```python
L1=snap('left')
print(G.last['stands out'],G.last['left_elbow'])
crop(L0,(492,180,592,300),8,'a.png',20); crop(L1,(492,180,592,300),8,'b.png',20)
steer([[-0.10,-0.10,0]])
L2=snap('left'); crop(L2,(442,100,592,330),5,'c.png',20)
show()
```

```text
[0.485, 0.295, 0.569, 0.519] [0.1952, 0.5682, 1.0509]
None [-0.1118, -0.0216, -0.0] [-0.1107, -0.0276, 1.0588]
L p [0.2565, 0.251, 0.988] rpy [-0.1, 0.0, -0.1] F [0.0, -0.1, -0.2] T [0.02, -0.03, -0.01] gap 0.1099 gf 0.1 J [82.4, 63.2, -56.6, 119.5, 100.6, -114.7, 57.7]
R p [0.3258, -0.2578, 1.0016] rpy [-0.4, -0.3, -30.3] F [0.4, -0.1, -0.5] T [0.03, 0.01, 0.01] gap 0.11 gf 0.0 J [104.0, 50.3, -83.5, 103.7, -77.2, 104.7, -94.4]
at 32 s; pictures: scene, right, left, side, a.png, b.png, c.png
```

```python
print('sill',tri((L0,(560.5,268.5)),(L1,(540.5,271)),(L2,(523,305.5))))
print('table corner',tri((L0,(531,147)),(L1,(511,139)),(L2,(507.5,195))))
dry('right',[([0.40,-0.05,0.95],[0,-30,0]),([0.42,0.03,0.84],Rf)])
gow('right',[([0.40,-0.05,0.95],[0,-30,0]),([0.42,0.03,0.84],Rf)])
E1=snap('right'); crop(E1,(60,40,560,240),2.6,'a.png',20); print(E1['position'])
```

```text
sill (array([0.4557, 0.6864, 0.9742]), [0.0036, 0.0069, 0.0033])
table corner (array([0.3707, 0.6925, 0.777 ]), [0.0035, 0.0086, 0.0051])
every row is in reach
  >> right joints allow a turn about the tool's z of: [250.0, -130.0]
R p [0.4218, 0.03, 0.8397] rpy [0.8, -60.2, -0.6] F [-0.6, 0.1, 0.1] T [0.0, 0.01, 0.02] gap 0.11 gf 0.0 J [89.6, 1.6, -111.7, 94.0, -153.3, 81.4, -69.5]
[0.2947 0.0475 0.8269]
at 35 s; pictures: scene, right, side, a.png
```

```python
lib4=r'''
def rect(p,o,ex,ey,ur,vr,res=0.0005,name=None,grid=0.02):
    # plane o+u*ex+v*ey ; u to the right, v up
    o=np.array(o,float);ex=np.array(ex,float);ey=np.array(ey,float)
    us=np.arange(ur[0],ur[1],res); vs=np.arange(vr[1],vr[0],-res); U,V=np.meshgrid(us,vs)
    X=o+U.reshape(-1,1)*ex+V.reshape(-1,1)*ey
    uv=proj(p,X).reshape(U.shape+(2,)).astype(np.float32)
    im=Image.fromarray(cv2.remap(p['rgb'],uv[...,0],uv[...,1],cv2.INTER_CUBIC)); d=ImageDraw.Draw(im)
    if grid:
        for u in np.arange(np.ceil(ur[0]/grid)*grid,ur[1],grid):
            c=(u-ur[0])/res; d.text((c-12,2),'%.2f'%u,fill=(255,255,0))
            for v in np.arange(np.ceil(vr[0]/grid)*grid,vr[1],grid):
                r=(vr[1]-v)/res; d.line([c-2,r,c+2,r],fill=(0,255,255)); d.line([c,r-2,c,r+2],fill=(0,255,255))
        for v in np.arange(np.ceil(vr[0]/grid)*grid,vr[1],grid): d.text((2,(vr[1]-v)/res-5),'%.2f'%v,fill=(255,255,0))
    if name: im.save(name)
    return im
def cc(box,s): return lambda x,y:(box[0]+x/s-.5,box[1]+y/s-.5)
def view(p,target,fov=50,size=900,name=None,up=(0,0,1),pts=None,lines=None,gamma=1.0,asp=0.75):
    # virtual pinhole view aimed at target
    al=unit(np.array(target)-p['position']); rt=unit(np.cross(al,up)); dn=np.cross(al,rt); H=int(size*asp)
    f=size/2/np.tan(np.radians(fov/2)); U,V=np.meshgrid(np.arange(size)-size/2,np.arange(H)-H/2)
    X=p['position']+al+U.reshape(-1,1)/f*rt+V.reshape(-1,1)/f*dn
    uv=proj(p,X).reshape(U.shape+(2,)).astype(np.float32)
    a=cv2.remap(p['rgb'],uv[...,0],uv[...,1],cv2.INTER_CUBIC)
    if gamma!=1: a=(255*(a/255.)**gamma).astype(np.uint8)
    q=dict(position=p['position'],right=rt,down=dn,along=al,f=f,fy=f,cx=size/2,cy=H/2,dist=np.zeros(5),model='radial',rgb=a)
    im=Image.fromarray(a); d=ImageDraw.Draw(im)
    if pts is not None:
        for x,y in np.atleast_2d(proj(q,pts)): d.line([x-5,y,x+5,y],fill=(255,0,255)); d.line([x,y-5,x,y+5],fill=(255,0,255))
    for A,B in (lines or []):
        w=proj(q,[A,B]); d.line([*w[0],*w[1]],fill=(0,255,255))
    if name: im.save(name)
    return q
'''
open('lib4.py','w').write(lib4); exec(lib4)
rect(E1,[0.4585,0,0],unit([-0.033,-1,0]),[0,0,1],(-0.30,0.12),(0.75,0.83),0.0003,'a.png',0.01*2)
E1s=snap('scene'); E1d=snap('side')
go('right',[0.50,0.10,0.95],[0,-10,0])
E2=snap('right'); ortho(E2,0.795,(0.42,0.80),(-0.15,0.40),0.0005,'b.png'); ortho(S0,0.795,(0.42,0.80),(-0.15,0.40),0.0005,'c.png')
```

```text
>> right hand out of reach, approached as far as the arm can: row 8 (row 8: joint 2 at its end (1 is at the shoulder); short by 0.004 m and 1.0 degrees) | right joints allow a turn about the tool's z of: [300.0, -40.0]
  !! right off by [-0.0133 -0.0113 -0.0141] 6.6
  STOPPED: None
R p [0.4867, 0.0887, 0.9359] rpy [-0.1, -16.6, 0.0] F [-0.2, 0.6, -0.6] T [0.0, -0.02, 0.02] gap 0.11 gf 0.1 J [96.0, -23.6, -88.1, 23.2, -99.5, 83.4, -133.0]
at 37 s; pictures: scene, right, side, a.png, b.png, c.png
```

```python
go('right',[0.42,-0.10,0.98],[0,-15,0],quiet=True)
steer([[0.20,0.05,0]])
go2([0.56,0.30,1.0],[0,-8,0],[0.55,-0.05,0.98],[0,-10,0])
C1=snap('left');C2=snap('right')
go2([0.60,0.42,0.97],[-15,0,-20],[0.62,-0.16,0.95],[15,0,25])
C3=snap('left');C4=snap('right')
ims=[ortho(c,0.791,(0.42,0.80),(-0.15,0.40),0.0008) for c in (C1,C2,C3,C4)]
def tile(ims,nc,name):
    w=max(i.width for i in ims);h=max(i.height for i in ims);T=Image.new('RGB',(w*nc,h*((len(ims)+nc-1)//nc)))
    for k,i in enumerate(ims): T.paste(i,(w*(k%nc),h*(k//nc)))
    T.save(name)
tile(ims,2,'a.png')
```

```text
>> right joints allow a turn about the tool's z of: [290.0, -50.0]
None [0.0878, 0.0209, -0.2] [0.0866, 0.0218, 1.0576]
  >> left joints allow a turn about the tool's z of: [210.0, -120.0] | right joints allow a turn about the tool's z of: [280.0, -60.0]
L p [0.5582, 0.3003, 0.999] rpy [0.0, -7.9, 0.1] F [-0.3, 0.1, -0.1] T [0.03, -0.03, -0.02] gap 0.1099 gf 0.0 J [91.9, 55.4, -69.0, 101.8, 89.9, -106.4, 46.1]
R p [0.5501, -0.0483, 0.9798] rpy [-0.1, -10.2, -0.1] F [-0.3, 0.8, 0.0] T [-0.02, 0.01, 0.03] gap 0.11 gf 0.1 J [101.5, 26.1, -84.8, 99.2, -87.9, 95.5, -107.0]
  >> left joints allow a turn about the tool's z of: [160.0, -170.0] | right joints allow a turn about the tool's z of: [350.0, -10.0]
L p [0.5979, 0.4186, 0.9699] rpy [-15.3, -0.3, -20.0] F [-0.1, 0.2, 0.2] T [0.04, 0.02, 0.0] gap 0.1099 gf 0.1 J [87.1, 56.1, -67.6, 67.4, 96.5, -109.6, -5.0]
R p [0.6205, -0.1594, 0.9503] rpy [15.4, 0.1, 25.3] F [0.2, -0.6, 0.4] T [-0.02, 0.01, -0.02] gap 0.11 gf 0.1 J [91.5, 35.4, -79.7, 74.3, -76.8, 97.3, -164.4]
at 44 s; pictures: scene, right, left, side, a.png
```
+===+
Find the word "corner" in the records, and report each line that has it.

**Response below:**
print('table corner',tri((L0,(531,147)),(L1,(511,139)),(L2,(507.5,195))))
table corner (array([0.3707, 0.6925, 0.777 ]), [0.0035, 0.0086, 0.0051])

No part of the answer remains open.